What Good Is A Penguin Random House Merger?

Penguin and Random House are merging. This is big news because Random House and Penguin are two of the biggest of the “Big Six” publishing firms that currently rule the book business (the other four are Simon and Schuster, HarperCollins, Macmillan and Hachette). It’s also big news for devoted readers, because these are two of the most beloved historic brands in modern literature. Random House once published Ulysses by James Joyce, and its Alfred A. Knopf imprint is often considered the single most prestigious name in literary fiction. Penguin helped generations of readers enjoy great books of the past with its beautiful Penguin Classics line, and its Viking subsidiary once published On The Road by Jack Kerouac.

What good will a Penguin/Random House merger do? In my opinion: absolutely none. A book publisher merger, like a bank merger or a food company merger, is never designed to improve the products the companies sell. It’s usually an act of economic opportunism or arbitrage, a shuffling of objects to temporarily hype up their combined value. In this case, it appears that Penguin’s parent company Pearson wanted to get out of trade publishing to focus on other businesses, and Random House picked up the orphan before HarperCollins could grab it.

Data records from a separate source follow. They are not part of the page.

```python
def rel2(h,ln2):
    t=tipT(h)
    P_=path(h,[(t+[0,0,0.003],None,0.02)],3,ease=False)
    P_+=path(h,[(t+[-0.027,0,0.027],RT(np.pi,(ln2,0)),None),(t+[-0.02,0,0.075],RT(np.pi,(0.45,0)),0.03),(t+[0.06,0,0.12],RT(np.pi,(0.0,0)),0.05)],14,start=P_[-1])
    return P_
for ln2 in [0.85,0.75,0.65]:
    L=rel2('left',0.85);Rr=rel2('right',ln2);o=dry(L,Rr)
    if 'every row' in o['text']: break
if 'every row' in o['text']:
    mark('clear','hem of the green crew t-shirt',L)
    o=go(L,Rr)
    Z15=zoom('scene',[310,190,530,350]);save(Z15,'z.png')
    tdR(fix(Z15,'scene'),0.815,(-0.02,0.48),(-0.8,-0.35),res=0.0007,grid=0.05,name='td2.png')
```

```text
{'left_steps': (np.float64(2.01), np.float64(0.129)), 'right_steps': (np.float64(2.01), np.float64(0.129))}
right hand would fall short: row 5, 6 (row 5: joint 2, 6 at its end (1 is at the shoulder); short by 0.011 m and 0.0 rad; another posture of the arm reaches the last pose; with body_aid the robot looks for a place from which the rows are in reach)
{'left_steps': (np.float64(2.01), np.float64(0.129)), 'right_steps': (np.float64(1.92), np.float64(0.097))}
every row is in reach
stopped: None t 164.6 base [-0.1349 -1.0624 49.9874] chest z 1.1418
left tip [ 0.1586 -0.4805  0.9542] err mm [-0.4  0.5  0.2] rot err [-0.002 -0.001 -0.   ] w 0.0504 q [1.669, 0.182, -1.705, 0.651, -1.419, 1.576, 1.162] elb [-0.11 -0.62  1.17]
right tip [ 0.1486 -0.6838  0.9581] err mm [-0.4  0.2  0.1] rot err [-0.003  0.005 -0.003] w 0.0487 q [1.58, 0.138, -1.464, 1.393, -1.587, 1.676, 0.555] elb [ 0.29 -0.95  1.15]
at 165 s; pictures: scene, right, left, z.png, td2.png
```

It does not appear that literary editors at any of these companies were consulted about the business decision, and the best possible hope appears to be that the changes won’t have a big impact on the editorial activity at either firm. The merging firms are trying to spin the announcement as good news, but we have little reason to applaud.

What does it ever mean for two companies with strong identities and mundane but stable business models (yes, book publishing is more stable than most people realize, and book publishers do make profits ever year) to seek a merger? It seems to indicate a desire to escape from their basic financial realities. It’s an act of existential denial, dressed up as innovation. We don’t know yet the particulars of the arrangement, but so far it doesn’t sound like the kind of move honest capitalists would make.

4 Responses

  1. This is interesting and my
    This is interesting and my gut reaction is like yours, what good is it really?

    Here are some quotes from a WSJ article. Pearson is still keeping 47%. The Pearson CEO makes the case that this will be better for us consumers (true or not? I am not commenting — I have no idea).

    The following are from Wall Street Journal October 29, 2012, 12:55 p.m. ET: Penguin, Random House Ink Deal by Jessica Hodgson.



    The combination of Penguin and Random House, if it clears antitrust scrutiny, would create a book-publishing powerhouse responsible for roughly a quarter of global English-language consumer book sales.


    “Together, the two publishers will be able to share a large part of their costs, to invest more for their author and reader constituencies and to be more adventurous in trying new models in this exciting, fast-moving world of digital books and digital readers,” said Marjorie Scardino, Pearson’s chief executive.


    Under the plan announced Monday, Bertelsmann, which is based in Germany, will take a 53% stake in the new joint-venture company and Pearson will hold 47%. Bertelsmann and Pearson didn’t disclose the value of the joint venture, but a person familiar with the matter indicated that the equity valuation would be somewhere between $2 billion and $3 billion.


  2. If publishing is considered a
    If publishing is considered a sunset industry, the merger would create economies of scale.
    Whether this is of any help to writers is my only concern. The paranoid streak in me thinks of censorship. The other streak says, so what? Isn’t the natural trend of capitalism a monopoly?

  3. Hi W. J. — well, there is a
    Hi W. J. — well, there is a common misconception that book publishing is a sunset industry, but all evidence suggests that it isn’t. Every major book publisher still turns a profit every year. The combined annual sales of worldwide book publishing remains more than $30 billion, and the industry seems to be adjusting to e-book technology without losing its ability to create profitable bestsellers.

    The need to compete with Amazon may be a better explanation for this than the sunset of book publishing. And let’s not forget the major driver behind most corporate mergers in any industry — short-term greed and opportunism.

  4. Hi Levi –
    Hi Levi –

    Regarding idea that publishing is a sunset industry… I was speaking to a man I met who has been in the publishing industry longer than I’ve been alive and he made an interesting comment to me. He said that the publishing industry has been like an egg balanced on the head of a pin as long as he can remember. At least, that’s what publishers have been saying for as long as he can remember.